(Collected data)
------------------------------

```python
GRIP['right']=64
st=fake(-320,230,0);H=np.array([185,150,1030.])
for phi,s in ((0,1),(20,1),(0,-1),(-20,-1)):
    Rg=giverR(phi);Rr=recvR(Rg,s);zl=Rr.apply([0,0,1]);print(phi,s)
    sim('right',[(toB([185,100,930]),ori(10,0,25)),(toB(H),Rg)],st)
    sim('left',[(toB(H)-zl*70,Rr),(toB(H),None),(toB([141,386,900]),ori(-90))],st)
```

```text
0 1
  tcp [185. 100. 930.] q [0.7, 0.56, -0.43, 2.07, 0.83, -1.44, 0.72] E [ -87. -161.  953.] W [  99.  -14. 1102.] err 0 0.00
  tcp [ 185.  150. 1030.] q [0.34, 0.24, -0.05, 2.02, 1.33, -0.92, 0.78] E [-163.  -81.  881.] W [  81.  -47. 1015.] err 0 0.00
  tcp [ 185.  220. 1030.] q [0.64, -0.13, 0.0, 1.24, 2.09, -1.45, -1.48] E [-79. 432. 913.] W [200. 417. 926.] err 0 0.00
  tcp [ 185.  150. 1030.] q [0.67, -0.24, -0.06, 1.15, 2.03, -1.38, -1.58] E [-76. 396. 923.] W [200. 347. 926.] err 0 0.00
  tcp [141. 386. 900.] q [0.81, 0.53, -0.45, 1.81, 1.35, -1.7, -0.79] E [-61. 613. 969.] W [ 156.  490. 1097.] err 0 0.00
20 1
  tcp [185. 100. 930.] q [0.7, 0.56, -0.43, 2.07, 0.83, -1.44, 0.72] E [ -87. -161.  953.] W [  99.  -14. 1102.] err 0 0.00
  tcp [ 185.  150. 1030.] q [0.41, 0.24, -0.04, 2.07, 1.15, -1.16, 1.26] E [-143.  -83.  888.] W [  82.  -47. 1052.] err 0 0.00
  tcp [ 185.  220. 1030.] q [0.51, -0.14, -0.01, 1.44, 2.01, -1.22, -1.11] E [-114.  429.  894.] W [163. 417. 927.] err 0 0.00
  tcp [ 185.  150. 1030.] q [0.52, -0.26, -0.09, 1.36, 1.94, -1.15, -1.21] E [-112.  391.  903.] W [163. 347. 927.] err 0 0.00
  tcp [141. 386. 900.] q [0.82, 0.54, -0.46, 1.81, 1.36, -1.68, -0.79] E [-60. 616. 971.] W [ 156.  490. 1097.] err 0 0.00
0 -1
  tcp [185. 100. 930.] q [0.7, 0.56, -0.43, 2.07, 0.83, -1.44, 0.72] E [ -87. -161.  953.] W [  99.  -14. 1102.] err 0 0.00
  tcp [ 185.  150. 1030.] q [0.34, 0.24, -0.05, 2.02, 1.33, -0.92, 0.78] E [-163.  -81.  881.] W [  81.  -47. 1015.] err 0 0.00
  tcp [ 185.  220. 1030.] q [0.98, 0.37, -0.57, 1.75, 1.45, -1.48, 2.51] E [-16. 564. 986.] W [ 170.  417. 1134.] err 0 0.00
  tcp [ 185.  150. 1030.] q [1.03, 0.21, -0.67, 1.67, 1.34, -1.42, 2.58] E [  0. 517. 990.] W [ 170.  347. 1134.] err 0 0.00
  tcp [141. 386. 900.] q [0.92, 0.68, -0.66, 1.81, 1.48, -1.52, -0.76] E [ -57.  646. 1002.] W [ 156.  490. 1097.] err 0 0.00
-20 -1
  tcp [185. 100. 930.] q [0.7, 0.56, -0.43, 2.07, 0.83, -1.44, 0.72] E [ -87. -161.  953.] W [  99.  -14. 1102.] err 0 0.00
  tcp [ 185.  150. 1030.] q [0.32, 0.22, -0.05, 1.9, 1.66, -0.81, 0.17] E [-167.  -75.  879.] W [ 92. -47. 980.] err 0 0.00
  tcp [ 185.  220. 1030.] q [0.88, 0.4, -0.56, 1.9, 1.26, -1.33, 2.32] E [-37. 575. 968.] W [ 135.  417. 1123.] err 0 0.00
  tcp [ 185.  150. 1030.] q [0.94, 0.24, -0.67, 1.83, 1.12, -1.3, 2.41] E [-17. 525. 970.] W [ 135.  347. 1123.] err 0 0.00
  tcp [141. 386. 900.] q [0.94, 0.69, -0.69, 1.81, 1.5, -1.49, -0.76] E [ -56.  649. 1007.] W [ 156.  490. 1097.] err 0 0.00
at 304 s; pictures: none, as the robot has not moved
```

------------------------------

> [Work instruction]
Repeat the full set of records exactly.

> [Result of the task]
```python
GRIP['right']=64
st=fake(-320,230,0);H=np.array([185,150,1030.])
for phi,s in ((0,1),(20,1),(0,-1),(-20,-1)):
    Rg=giverR(phi);Rr=recvR(Rg,s);zl=Rr.apply([0,0,1]);print(phi,s)
    sim('right',[(toB([185,100,930]),ori(10,0,25)),(toB(H),Rg)],st)
    sim('left',[(toB(H)-zl*70,Rr),(toB(H),None),(toB([141,386,900]),ori(-90))],st)
```

```text
0 1
  tcp [185. 100. 930.] q [0.7, 0.56, -0.43, 2.07, 0.83, -1.44, 0.72] E [ -87. -161.  953.] W [  99.  -14. 1102.] err 0 0.00
  tcp [ 185.  150. 1030.] q [0.34, 0.24, -0.05, 2.02, 1.33, -0.92, 0.78] E [-163.  -81.  881.] W [  81.  -47. 1015.] err 0 0.00
  tcp [ 185.  220. 1030.] q [0.64, -0.13, 0.0, 1.24, 2.09, -1.45, -1.48] E [-79. 432. 913.] W [200. 417. 926.] err 0 0.00
  tcp [ 185.  150. 1030.] q [0.67, -0.24, -0.06, 1.15, 2.03, -1.38, -1.58] E [-76. 396. 923.] W [200. 347. 926.] err 0 0.00
  tcp [141. 386. 900.] q [0.81, 0.53, -0.45, 1.81, 1.35, -1.7, -0.79] E [-61. 613. 969.] W [ 156.  490. 1097.] err 0 0.00
20 1
  tcp [185. 100. 930.] q [0.7, 0.56, -0.43, 2.07, 0.83, -1.44, 0.72] E [ -87. -161.  953.] W [  99.  -14. 1102.] err 0 0.00
  tcp [ 185.  150. 1030.] q [0.41, 0.24, -0.04, 2.07, 1.15, -1.16, 1.26] E [-143.  -83.  888.] W [  82.  -47. 1052.] err 0 0.00
  tcp [ 185.  220. 1030.] q [0.51, -0.14, -0.01, 1.44, 2.01, -1.22, -1.11] E [-114.  429.  894.] W [163. 417. 927.] err 0 0.00
  tcp [ 185.  150. 1030.] q [0.52, -0.26, -0.09, 1.36, 1.94, -1.15, -1.21] E [-112.  391.  903.] W [163. 347. 927.] err 0 0.00
  tcp [141. 386. 900.] q [0.82, 0.54, -0.46, 1.81, 1.36, -1.68, -0.79] E [-60. 616. 971.] W [ 156.  490. 1097.] err 0 0.00
0 -1
  tcp [185. 100. 930.] q [0.7, 0.56, -0.43, 2.07, 0.83, -1.44, 0.72] E [ -87. -161.  953.] W [  99.  -14. 1102.] err 0 0.00
  tcp [ 185.  150. 1030.] q [0.34, 0.24, -0.05, 2.02, 1.33, -0.92, 0.78] E [-163.  -81.  881.] W [  81.  -47. 1015.] err 0 0.00
  tcp [ 185.  220. 1030.] q [0.98, 0.37, -0.57, 1.75, 1.45, -1.48, 2.51] E [-16. 564. 986.] W [ 170.  417. 1134.] err 0 0.00
  tcp [ 185.  150. 1030.] q [1.03, 0.21, -0.67, 1.67, 1.34, -1.42, 2.58] E [  0. 517. 990.] W [ 170.  347. 1134.] err 0 0.00
  tcp [141. 386. 900.] q [0.92, 0.68, -0.66, 1.81, 1.48, -1.52, -0.76] E [ -57.  646. 1002.] W [ 156.  490. 1097.] err 0 0.00
-20 -1
  tcp [185. 100. 930.] q [0.7, 0.56, -0.43, 2.07, 0.83, -1.44, 0.72] E [ -87. -161.  953.] W [  99.  -14. 1102.] err 0 0.00
  tcp [ 185.  150. 1030.] q [0.32, 0.22, -0.05, 1.9, 1.66, -0.81, 0.17] E [-167.  -75.  879.] W [ 92. -47. 980.] err 0 0.00
  tcp [ 185.  220. 1030.] q [0.88, 0.4, -0.56, 1.9, 1.26, -1.33, 2.32] E [-37. 575. 968.] W [ 135.  417. 1123.] err 0 0.00
  tcp [ 185.  150. 1030.] q [0.94, 0.24, -0.67, 1.83, 1.12, -1.3, 2.41] E [-17. 525. 970.] W [ 135.  347. 1123.] err 0 0.00
  tcp [141. 386. 900.] q [0.94, 0.69, -0.69, 1.81, 1.5, -1.49, -0.76] E [ -56.  649. 1007.] W [ 156.  490. 1097.] err 0 0.00
at 304 s; pictures: none, as the robot has not moved
```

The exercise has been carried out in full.